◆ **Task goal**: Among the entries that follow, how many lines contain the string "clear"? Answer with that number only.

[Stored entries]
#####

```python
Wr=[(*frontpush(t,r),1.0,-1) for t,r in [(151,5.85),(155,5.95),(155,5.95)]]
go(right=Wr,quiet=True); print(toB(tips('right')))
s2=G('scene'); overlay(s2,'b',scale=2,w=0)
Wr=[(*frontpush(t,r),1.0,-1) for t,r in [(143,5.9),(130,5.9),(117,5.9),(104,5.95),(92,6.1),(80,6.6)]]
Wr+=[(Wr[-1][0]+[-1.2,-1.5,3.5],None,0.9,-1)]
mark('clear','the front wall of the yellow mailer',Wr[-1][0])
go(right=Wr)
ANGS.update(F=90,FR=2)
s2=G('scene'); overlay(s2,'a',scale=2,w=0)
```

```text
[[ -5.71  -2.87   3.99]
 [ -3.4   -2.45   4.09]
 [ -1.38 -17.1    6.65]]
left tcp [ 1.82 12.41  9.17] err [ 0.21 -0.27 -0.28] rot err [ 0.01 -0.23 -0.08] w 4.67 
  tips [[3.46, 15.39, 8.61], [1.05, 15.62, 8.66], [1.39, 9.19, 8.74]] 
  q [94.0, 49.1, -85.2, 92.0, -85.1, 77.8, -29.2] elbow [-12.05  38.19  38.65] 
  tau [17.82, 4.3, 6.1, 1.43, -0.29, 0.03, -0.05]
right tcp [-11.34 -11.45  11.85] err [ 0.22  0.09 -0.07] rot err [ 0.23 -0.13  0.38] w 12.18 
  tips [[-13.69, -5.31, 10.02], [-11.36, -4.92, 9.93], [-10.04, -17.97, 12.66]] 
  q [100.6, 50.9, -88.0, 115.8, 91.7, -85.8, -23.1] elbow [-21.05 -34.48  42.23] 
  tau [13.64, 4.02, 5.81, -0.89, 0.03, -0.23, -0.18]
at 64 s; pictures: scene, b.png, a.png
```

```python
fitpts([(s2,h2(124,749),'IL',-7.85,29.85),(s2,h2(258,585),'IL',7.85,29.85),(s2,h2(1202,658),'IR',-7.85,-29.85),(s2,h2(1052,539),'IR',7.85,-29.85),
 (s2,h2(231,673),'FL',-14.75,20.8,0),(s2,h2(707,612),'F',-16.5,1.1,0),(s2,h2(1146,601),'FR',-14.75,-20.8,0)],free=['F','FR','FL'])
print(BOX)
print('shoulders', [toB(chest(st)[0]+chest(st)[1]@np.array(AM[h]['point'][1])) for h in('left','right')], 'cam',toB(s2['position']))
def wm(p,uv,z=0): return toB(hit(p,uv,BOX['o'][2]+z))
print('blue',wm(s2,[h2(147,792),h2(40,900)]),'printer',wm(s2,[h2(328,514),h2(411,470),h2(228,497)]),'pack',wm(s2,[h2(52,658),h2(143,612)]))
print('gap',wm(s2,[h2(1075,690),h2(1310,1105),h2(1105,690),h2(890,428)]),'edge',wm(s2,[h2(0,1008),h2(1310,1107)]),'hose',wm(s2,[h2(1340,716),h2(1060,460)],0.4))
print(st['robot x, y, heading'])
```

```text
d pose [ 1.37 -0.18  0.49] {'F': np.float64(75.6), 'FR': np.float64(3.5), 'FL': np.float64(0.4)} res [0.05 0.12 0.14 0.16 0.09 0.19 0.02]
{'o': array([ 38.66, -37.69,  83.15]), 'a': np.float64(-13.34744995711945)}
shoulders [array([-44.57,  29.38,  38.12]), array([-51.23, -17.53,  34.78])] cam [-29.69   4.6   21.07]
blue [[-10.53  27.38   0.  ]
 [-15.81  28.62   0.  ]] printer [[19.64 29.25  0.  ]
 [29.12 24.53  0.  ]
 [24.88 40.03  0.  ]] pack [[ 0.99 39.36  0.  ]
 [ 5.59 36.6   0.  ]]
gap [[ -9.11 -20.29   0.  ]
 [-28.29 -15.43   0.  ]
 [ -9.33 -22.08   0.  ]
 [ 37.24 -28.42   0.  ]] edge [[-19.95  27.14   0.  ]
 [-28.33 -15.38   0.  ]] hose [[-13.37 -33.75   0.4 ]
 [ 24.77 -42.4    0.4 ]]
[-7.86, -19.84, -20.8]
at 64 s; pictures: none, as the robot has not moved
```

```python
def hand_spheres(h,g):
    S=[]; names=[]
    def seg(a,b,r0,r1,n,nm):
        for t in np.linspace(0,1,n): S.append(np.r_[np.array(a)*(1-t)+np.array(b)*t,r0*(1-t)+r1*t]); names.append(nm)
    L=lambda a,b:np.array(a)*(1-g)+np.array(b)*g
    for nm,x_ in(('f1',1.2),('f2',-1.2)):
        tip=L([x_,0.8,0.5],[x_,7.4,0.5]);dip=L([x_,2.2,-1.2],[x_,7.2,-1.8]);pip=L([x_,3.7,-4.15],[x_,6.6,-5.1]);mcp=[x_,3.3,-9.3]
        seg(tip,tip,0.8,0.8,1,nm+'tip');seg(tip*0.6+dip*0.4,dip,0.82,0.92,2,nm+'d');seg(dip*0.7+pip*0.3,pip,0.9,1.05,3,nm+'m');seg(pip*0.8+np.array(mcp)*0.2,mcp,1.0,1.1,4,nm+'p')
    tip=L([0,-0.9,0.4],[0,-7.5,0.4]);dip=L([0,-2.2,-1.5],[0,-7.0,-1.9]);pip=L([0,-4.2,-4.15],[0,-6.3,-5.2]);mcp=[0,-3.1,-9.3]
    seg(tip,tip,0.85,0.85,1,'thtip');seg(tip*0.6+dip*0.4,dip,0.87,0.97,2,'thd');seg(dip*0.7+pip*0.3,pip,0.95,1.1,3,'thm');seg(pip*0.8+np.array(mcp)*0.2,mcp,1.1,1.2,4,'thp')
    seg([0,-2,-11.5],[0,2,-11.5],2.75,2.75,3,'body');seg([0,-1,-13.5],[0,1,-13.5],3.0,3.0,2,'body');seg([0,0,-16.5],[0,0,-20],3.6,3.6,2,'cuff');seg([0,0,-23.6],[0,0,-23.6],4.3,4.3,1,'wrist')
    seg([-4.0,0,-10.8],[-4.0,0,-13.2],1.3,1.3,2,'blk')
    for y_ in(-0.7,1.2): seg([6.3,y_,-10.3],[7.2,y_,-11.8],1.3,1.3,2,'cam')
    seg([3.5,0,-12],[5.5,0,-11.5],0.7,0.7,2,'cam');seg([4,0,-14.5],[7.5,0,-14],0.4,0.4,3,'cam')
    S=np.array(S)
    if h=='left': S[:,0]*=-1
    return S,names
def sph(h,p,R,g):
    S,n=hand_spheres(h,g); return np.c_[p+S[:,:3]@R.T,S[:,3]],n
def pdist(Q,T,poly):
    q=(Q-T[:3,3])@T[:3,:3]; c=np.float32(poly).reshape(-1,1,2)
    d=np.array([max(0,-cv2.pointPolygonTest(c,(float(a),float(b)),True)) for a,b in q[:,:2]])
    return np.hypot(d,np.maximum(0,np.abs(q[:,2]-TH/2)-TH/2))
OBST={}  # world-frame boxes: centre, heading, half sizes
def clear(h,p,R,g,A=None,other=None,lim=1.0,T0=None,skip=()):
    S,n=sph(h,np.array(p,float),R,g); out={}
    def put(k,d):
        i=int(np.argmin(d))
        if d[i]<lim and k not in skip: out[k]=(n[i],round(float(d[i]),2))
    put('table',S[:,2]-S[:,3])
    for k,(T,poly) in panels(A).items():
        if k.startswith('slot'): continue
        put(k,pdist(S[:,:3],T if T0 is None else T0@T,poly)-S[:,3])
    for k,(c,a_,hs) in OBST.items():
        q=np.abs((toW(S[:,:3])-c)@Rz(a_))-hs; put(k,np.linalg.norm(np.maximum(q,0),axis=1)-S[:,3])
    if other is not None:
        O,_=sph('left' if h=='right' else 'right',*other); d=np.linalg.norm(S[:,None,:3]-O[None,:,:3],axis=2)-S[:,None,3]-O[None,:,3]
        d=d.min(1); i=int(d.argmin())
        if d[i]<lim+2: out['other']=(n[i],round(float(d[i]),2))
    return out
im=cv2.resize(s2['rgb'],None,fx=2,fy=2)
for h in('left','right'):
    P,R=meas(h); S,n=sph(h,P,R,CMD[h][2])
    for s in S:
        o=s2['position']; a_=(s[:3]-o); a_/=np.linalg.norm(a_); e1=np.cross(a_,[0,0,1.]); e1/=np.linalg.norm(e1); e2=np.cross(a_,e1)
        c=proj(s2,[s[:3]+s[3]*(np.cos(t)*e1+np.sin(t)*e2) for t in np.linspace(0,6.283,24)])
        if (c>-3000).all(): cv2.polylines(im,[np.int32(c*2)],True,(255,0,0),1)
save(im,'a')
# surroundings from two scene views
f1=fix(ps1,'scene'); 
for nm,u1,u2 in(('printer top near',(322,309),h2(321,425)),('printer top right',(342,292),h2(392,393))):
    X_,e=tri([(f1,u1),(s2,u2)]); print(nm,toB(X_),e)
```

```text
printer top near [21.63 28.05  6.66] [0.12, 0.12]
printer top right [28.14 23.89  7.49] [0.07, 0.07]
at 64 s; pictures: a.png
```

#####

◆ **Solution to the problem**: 2